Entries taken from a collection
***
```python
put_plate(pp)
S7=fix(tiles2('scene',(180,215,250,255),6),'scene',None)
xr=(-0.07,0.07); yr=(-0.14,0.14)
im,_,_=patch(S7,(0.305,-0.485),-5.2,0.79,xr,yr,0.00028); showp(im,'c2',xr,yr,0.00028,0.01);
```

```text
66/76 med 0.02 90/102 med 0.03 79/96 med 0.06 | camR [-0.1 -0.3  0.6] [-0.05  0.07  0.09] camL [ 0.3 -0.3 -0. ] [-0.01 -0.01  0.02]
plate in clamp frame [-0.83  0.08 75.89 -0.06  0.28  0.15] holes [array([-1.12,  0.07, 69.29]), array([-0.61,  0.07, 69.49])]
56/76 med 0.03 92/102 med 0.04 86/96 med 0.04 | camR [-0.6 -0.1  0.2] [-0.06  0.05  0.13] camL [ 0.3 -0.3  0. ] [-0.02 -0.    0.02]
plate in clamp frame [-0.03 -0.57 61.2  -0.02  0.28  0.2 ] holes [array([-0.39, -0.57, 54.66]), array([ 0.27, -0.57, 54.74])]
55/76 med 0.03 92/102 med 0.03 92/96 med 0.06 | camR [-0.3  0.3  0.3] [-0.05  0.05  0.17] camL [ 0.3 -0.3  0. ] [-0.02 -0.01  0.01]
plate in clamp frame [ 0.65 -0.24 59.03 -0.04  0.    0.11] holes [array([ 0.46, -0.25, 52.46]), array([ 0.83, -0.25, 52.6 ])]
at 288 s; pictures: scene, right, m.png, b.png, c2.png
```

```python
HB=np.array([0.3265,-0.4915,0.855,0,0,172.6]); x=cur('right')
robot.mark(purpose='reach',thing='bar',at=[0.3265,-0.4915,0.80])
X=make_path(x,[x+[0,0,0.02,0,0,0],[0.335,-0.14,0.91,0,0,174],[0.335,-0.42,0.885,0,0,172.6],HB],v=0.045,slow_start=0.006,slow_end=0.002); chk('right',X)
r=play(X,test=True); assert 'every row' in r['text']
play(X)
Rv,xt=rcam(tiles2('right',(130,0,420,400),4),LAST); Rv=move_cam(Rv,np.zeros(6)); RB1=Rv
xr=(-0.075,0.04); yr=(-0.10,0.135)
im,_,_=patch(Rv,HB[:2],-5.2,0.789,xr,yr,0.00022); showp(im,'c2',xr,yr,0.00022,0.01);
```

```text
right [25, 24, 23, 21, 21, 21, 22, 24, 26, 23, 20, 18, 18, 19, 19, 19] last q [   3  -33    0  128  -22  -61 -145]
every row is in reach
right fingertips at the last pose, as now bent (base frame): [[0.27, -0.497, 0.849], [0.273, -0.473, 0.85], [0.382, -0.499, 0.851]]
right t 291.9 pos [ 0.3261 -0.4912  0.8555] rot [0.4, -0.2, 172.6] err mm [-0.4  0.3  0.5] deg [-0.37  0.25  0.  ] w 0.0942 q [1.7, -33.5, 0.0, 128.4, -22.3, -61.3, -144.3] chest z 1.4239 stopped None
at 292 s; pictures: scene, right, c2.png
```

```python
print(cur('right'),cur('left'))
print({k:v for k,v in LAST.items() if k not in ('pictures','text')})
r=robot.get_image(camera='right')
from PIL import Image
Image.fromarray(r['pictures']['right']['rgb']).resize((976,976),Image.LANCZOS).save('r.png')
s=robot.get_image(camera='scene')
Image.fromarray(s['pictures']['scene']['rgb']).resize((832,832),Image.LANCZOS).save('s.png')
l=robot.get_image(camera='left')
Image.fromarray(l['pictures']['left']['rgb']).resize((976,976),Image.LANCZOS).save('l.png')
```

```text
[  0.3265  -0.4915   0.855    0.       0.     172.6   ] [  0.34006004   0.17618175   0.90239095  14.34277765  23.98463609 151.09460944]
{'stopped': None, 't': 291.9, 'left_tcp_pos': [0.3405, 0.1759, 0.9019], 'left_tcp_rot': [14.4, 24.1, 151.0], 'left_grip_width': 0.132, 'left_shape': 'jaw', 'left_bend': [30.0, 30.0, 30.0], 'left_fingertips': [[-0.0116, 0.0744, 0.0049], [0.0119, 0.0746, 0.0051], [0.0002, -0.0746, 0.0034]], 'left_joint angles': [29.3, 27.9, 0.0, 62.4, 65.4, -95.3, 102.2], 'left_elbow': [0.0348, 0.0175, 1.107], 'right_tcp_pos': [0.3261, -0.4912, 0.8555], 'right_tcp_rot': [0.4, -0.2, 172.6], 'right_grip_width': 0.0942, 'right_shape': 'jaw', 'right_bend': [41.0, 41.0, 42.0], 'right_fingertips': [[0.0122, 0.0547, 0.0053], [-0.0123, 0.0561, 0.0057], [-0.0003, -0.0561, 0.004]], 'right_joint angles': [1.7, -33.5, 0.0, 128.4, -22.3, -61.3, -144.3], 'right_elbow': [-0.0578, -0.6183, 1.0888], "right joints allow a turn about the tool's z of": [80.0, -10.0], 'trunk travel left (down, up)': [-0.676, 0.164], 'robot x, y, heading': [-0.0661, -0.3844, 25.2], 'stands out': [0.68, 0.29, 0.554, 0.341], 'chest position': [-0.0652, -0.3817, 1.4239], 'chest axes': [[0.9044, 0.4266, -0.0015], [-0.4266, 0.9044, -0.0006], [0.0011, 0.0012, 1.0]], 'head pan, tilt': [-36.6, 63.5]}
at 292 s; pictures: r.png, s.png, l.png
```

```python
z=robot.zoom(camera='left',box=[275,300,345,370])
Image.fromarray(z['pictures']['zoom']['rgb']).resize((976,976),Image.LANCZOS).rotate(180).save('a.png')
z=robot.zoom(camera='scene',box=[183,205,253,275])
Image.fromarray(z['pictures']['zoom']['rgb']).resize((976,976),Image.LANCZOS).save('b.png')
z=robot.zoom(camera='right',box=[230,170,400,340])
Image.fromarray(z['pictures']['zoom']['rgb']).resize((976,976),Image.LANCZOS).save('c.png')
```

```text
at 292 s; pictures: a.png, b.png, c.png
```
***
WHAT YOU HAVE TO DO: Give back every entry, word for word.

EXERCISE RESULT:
```python
put_plate(pp)
S7=fix(tiles2('scene',(180,215,250,255),6),'scene',None)
xr=(-0.07,0.07); yr=(-0.14,0.14)
im,_,_=patch(S7,(0.305,-0.485),-5.2,0.79,xr,yr,0.00028); showp(im,'c2',xr,yr,0.00028,0.01);
```

```text
66/76 med 0.02 90/102 med 0.03 79/96 med 0.06 | camR [-0.1 -0.3  0.6] [-0.05  0.07  0.09] camL [ 0.3 -0.3 -0. ] [-0.01 -0.01  0.02]
plate in clamp frame [-0.83  0.08 75.89 -0.06  0.28  0.15] holes [array([-1.12,  0.07, 69.29]), array([-0.61,  0.07, 69.49])]
56/76 med 0.03 92/102 med 0.04 86/96 med 0.04 | camR [-0.6 -0.1  0.2] [-0.06  0.05  0.13] camL [ 0.3 -0.3  0. ] [-0.02 -0.    0.02]
plate in clamp frame [-0.03 -0.57 61.2  -0.02  0.28  0.2 ] holes [array([-0.39, -0.57, 54.66]), array([ 0.27, -0.57, 54.74])]
55/76 med 0.03 92/102 med 0.03 92/96 med 0.06 | camR [-0.3  0.3  0.3] [-0.05  0.05  0.17] camL [ 0.3 -0.3  0. ] [-0.02 -0.01  0.01]
plate in clamp frame [ 0.65 -0.24 59.03 -0.04  0.    0.11] holes [array([ 0.46, -0.25, 52.46]), array([ 0.83, -0.25, 52.6 ])]
at 288 s; pictures: scene, right, m.png, b.png, c2.png
```

```python
HB=np.array([0.3265,-0.4915,0.855,0,0,172.6]); x=cur('right')
robot.mark(purpose='reach',thing='bar',at=[0.3265,-0.4915,0.80])
X=make_path(x,[x+[0,0,0.02,0,0,0],[0.335,-0.14,0.91,0,0,174],[0.335,-0.42,0.885,0,0,172.6],HB],v=0.045,slow_start=0.006,slow_end=0.002); chk('right',X)
r=play(X,test=True); assert 'every row' in r['text']
play(X)
Rv,xt=rcam(tiles2('right',(130,0,420,400),4),LAST); Rv=move_cam(Rv,np.zeros(6)); RB1=Rv
xr=(-0.075,0.04); yr=(-0.10,0.135)
im,_,_=patch(Rv,HB[:2],-5.2,0.789,xr,yr,0.00022); showp(im,'c2',xr,yr,0.00022,0.01);
```

```text
right [25, 24, 23, 21, 21, 21, 22, 24, 26, 23, 20, 18, 18, 19, 19, 19] last q [   3  -33    0  128  -22  -61 -145]
every row is in reach
right fingertips at the last pose, as now bent (base frame): [[0.27, -0.497, 0.849], [0.273, -0.473, 0.85], [0.382, -0.499, 0.851]]
right t 291.9 pos [ 0.3261 -0.4912  0.8555] rot [0.4, -0.2, 172.6] err mm [-0.4  0.3  0.5] deg [-0.37  0.25  0.  ] w 0.0942 q [1.7, -33.5, 0.0, 128.4, -22.3, -61.3, -144.3] chest z 1.4239 stopped None
at 292 s; pictures: scene, right, c2.png
```

```python
print(cur('right'),cur('left'))
print({k:v for k,v in LAST.items() if k not in ('pictures','text')})
r=robot.get_image(camera='right')
from PIL import Image
Image.fromarray(r['pictures']['right']['rgb']).resize((976,976),Image.LANCZOS).save('r.png')
s=robot.get_image(camera='scene')
Image.fromarray(s['pictures']['scene']['rgb']).resize((832,832),Image.LANCZOS).save('s.png')
l=robot.get_image(camera='left')
Image.fromarray(l['pictures']['left']['rgb']).resize((976,976),Image.LANCZOS).save('l.png')
```

```text
[  0.3265  -0.4915   0.855    0.       0.     172.6   ] [  0.34006004   0.17618175   0.90239095  14.34277765  23.98463609 151.09460944]
{'stopped': None, 't': 291.9, 'left_tcp_pos': [0.3405, 0.1759, 0.9019], 'left_tcp_rot': [14.4, 24.1, 151.0], 'left_grip_width': 0.132, 'left_shape': 'jaw', 'left_bend': [30.0, 30.0, 30.0], 'left_fingertips': [[-0.0116, 0.0744, 0.0049], [0.0119, 0.0746, 0.0051], [0.0002, -0.0746, 0.0034]], 'left_joint angles': [29.3, 27.9, 0.0, 62.4, 65.4, -95.3, 102.2], 'left_elbow': [0.0348, 0.0175, 1.107], 'right_tcp_pos': [0.3261, -0.4912, 0.8555], 'right_tcp_rot': [0.4, -0.2, 172.6], 'right_grip_width': 0.0942, 'right_shape': 'jaw', 'right_bend': [41.0, 41.0, 42.0], 'right_fingertips': [[0.0122, 0.0547, 0.0053], [-0.0123, 0.0561, 0.0057], [-0.0003, -0.0561, 0.004]], 'right_joint angles': [1.7, -33.5, 0.0, 128.4, -22.3, -61.3, -144.3], 'right_elbow': [-0.0578, -0.6183, 1.0888], "right joints allow a turn about the tool's z of": [80.0, -10.0], 'trunk travel left (down, up)': [-0.676, 0.164], 'robot x, y, heading': [-0.0661, -0.3844, 25.2], 'stands out': [0.68, 0.29, 0.554, 0.341], 'chest position': [-0.0652, -0.3817, 1.4239], 'chest axes': [[0.9044, 0.4266, -0.0015], [-0.4266, 0.9044, -0.0006], [0.0011, 0.0012, 1.0]], 'head pan, tilt': [-36.6, 63.5]}
at 292 s; pictures: r.png, s.png, l.png
```

```python
z=robot.zoom(camera='left',box=[275,300,345,370])
Image.fromarray(z['pictures']['zoom']['rgb']).resize((976,976),Image.LANCZOS).rotate(180).save('a.png')
z=robot.zoom(camera='scene',box=[183,205,253,275])
Image.fromarray(z['pictures']['zoom']['rgb']).resize((976,976),Image.LANCZOS).save('b.png')
z=robot.zoom(camera='right',box=[230,170,400,340])
Image.fromarray(z['pictures']['zoom']['rgb']).resize((976,976),Image.LANCZOS).save('c.png')
```

```text
at 292 s; pictures: a.png, b.png, c.png
```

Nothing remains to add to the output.